Christine Malsbary trained as an anthropologist, analyzing issues related to immigration, language, culture, race and public schools. In three ethnographies spanning two cities and four high school communities, she found evidence of and developed the construct hyper-diversity.  With massive demographic shifts following 1965 immigration law reform, areas of the United States have become a veritable microcosm of the world. Within the hyper-diverse cultural context, the social world that Dr. Malsbary maps out demonstrates new ways of engaging with multilingualism, transculturalism, and identity. Across research publications, talks, book chapters and videos, Dr. Malsbary argues that immigrant youth living in hyper-diversity provide racialized, broken America with a way forward. Their everyday actions to negotiate hyper-diversity are exemplars of how schools should work, how we should learn– and indeed, how we should love one another across difference.

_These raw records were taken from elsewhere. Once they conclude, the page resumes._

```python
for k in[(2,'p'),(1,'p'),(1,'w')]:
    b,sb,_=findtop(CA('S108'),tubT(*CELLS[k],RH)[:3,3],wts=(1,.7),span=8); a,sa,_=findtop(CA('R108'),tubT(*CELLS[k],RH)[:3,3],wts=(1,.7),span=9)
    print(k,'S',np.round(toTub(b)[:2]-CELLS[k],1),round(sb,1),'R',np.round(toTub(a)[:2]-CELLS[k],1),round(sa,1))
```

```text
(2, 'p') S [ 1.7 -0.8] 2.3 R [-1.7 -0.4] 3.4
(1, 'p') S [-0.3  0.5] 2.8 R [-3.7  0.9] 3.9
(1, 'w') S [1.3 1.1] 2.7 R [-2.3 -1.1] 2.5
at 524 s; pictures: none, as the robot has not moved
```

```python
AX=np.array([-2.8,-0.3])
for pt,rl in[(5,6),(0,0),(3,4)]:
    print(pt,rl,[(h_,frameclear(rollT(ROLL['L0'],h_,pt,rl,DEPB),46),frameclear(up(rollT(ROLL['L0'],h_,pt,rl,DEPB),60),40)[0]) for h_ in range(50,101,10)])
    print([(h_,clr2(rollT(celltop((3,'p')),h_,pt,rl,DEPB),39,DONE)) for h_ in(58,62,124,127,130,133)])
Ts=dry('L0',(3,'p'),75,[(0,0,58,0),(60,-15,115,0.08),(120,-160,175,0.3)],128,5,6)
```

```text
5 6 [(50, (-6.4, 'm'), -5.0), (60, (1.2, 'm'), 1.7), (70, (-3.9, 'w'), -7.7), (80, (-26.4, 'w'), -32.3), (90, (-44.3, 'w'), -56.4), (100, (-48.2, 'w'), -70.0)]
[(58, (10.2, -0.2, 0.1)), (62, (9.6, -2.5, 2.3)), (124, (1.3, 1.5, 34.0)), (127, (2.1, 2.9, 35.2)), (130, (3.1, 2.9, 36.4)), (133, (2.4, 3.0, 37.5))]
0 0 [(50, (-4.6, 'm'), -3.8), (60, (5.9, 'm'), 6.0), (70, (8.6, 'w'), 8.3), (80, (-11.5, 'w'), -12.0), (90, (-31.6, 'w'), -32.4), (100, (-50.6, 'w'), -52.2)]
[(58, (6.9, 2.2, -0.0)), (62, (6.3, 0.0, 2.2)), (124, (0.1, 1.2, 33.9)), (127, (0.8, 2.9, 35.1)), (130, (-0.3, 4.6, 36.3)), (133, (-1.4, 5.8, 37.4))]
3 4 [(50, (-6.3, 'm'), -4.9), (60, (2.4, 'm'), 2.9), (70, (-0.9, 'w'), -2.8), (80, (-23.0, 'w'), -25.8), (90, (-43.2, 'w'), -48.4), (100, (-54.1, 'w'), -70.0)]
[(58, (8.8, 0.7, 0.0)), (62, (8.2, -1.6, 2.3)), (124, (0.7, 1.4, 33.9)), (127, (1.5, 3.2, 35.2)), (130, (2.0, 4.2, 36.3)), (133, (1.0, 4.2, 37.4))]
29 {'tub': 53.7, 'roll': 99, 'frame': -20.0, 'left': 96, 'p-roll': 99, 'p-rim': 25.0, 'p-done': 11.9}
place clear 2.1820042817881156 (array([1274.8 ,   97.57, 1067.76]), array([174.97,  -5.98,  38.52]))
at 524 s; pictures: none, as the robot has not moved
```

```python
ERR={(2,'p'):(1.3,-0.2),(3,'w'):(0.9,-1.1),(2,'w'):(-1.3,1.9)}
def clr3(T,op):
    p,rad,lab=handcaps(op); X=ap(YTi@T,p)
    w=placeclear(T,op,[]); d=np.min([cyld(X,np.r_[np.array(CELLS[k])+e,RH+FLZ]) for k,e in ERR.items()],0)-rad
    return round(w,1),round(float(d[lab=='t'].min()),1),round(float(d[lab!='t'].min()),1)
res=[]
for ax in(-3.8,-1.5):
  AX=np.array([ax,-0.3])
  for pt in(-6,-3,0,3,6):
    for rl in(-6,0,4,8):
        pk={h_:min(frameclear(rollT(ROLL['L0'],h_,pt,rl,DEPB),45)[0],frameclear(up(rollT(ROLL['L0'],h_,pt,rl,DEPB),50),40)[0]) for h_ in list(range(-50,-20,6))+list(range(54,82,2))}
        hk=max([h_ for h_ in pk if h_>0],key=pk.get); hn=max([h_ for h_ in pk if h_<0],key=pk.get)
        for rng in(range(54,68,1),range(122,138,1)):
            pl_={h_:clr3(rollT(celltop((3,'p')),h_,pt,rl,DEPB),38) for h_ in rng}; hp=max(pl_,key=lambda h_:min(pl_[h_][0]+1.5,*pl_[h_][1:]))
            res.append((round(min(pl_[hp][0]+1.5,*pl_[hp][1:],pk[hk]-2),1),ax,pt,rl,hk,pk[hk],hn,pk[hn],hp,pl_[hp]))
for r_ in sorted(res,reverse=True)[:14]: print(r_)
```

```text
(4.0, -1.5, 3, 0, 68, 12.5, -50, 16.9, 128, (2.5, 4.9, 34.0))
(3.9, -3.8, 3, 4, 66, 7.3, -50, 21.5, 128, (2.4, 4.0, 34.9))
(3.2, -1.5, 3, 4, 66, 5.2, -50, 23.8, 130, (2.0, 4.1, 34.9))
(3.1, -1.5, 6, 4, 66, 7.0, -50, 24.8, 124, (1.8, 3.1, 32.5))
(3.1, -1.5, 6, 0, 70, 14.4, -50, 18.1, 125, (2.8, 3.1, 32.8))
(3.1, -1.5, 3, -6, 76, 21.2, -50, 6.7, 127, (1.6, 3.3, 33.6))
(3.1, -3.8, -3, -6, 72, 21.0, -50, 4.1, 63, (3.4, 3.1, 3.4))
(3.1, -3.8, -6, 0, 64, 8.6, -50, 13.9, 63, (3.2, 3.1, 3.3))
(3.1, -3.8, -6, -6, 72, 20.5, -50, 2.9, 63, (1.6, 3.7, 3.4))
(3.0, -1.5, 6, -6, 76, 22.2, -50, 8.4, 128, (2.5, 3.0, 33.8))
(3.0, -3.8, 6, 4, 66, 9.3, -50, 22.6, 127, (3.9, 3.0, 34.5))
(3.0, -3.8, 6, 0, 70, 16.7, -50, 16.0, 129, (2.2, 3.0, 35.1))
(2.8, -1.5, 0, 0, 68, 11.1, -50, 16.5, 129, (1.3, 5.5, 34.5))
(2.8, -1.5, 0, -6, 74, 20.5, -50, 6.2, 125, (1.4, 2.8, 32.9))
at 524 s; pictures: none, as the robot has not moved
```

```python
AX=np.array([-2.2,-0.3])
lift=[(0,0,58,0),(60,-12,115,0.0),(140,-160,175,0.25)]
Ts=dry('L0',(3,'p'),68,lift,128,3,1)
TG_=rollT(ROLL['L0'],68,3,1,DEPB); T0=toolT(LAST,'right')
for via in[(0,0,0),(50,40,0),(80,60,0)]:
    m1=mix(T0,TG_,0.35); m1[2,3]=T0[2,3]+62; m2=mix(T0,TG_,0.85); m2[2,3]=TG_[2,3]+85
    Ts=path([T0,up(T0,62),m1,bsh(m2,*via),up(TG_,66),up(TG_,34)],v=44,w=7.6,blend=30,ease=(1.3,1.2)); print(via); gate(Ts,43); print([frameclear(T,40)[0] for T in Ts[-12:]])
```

Special emphasis on schools. Dr. Malsbary started her journey in education as a public school teacher in the South Bronx, and was later a founding member of a progressive high school for recent-arrival immigrant & refugee youth in Brooklyn. In 2005,Dr. Malsbary began training educators to develop culturally-affirming & anti-racist curricula, working in Los Angeles, New York City, Honolulu, Hawai’i, and American Samoa. Dr. Malsbary developed a credential program at University of Hawai’i for teacher educators to integrate multilingual and ESL pedagogy into their coursework — the first of its kind in the state.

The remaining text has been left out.